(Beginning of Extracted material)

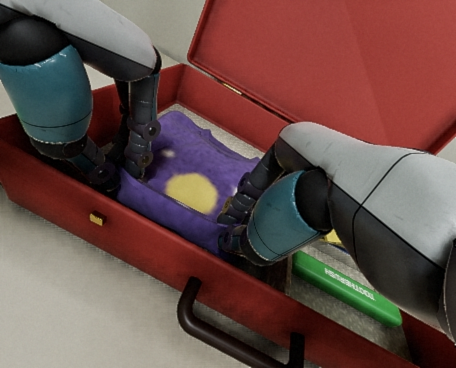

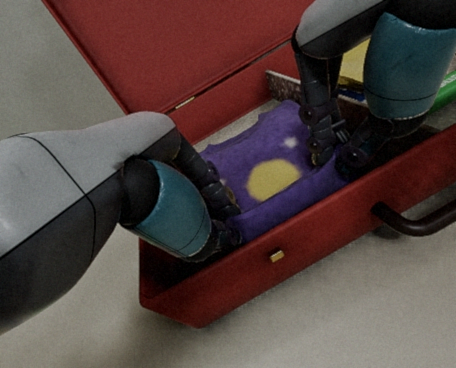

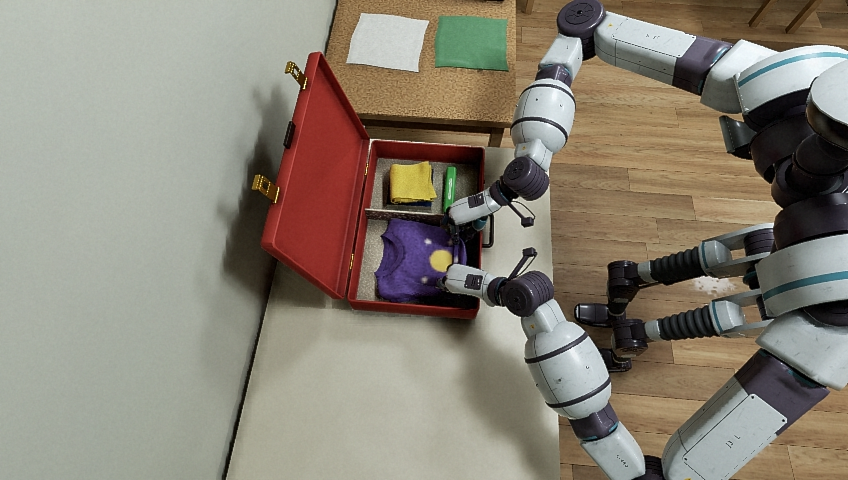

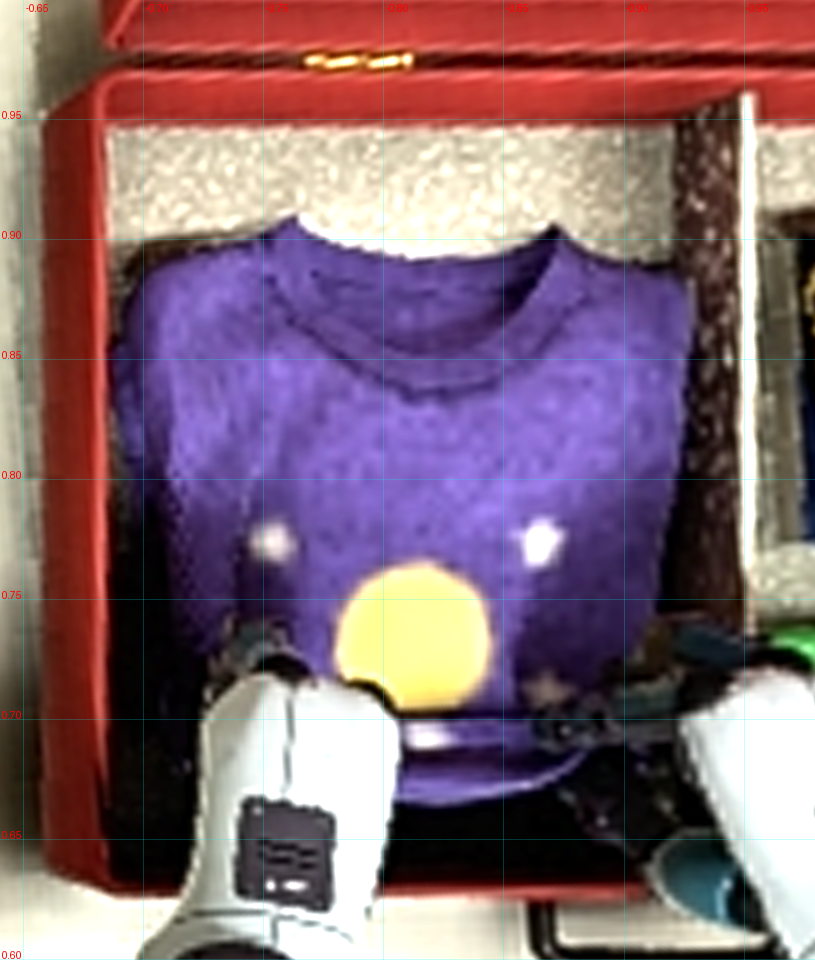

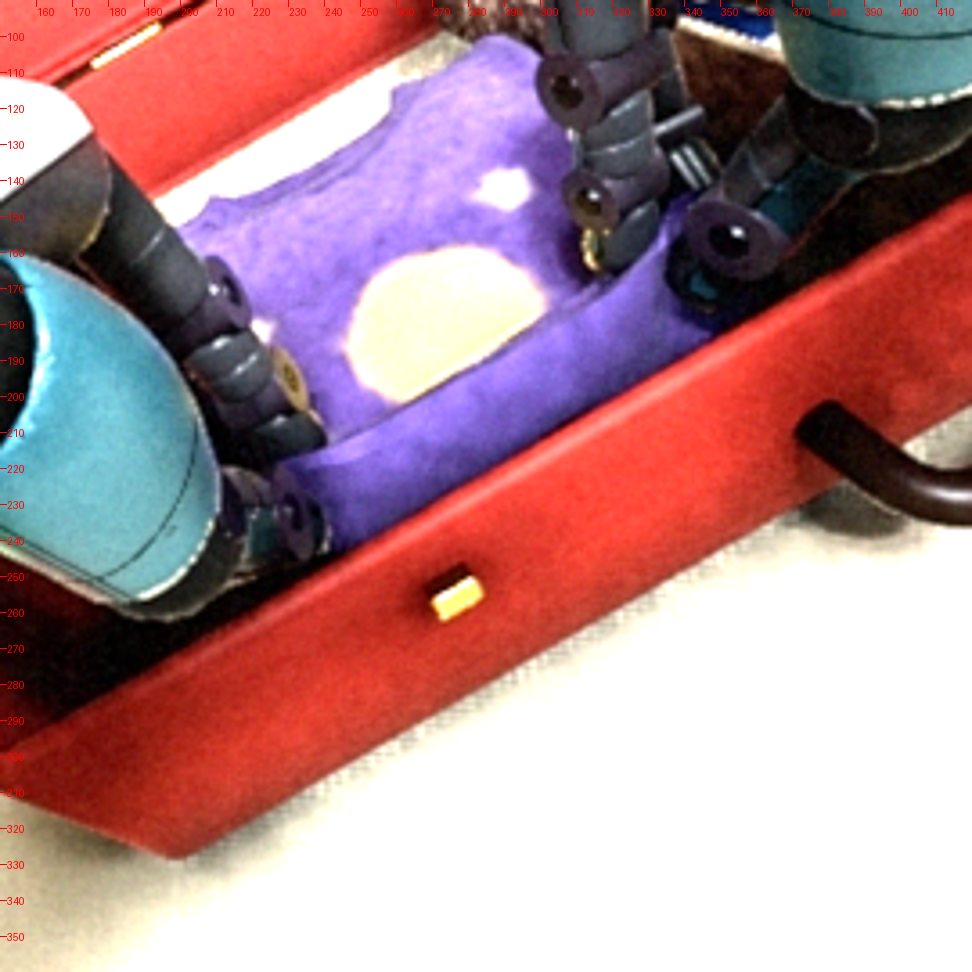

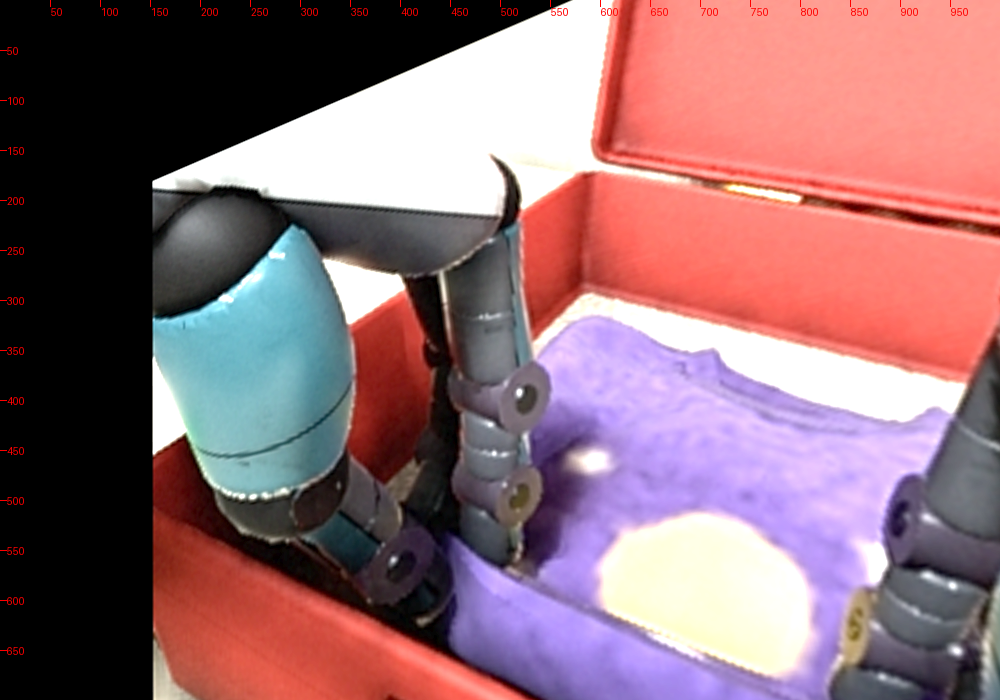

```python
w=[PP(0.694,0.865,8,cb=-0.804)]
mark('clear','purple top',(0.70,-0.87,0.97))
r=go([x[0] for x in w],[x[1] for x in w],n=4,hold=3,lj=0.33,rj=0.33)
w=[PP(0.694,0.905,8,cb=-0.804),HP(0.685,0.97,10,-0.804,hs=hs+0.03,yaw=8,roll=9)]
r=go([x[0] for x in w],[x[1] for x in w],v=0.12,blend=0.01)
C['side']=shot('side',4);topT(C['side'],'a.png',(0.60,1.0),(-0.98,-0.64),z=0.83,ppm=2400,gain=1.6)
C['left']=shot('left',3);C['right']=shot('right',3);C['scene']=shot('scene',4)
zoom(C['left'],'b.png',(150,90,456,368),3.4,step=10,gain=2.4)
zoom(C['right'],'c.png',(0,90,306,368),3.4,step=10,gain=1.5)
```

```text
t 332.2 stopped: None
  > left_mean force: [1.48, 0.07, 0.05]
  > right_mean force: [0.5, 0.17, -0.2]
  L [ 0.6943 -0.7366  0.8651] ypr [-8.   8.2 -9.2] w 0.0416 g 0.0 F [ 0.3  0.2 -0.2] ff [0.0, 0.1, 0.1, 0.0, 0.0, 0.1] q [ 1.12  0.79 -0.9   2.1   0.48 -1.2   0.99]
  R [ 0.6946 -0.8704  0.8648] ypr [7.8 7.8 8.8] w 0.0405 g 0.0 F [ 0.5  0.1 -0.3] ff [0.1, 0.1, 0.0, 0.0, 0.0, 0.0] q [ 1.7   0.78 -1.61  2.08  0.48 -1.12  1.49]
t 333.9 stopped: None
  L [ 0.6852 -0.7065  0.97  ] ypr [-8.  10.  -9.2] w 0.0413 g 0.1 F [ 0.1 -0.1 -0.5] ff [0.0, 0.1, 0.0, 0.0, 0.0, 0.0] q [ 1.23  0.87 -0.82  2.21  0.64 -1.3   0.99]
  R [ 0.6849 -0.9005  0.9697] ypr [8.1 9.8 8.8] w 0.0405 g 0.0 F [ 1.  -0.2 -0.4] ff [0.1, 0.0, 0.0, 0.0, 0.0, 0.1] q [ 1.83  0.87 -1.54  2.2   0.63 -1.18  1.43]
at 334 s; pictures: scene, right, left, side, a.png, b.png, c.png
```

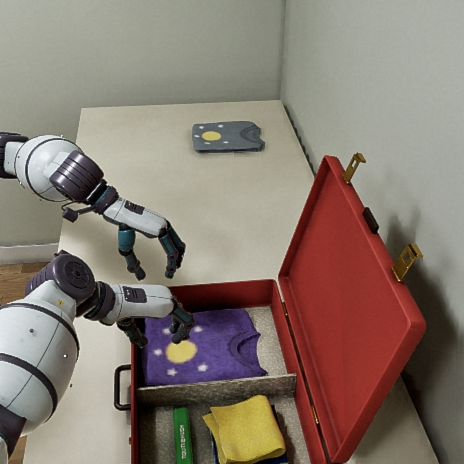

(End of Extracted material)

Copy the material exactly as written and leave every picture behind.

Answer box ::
```python
w=[PP(0.694,0.865,8,cb=-0.804)]
mark('clear','purple top',(0.70,-0.87,0.97))
r=go([x[0] for x in w],[x[1] for x in w],n=4,hold=3,lj=0.33,rj=0.33)
w=[PP(0.694,0.905,8,cb=-0.804),HP(0.685,0.97,10,-0.804,hs=hs+0.03,yaw=8,roll=9)]
r=go([x[0] for x in w],[x[1] for x in w],v=0.12,blend=0.01)
C['side']=shot('side',4);topT(C['side'],'a.png',(0.60,1.0),(-0.98,-0.64),z=0.83,ppm=2400,gain=1.6)
C['left']=shot('left',3);C['right']=shot('right',3);C['scene']=shot('scene',4)
zoom(C['left'],'b.png',(150,90,456,368),3.4,step=10,gain=2.4)
zoom(C['right'],'c.png',(0,90,306,368),3.4,step=10,gain=1.5)
```

```text
t 332.2 stopped: None
  > left_mean force: [1.48, 0.07, 0.05]
  > right_mean force: [0.5, 0.17, -0.2]
  L [ 0.6943 -0.7366  0.8651] ypr [-8.   8.2 -9.2] w 0.0416 g 0.0 F [ 0.3  0.2 -0.2] ff [0.0, 0.1, 0.1, 0.0, 0.0, 0.1] q [ 1.12  0.79 -0.9   2.1   0.48 -1.2   0.99]
  R [ 0.6946 -0.8704  0.8648] ypr [7.8 7.8 8.8] w 0.0405 g 0.0 F [ 0.5  0.1 -0.3] ff [0.1, 0.1, 0.0, 0.0, 0.0, 0.0] q [ 1.7   0.78 -1.61  2.08  0.48 -1.12  1.49]
t 333.9 stopped: None
  L [ 0.6852 -0.7065  0.97  ] ypr [-8.  10.  -9.2] w 0.0413 g 0.1 F [ 0.1 -0.1 -0.5] ff [0.0, 0.1, 0.0, 0.0, 0.0, 0.0] q [ 1.23  0.87 -0.82  2.21  0.64 -1.3   0.99]
  R [ 0.6849 -0.9005  0.9697] ypr [8.1 9.8 8.8] w 0.0405 g 0.0 F [ 1.  -0.2 -0.4] ff [0.1, 0.0, 0.0, 0.0, 0.0, 0.1] q [ 1.83  0.87 -1.54  2.2   0.63 -1.18  1.43]
at 334 s; pictures: scene, right, left, side, a.png, b.png, c.png
```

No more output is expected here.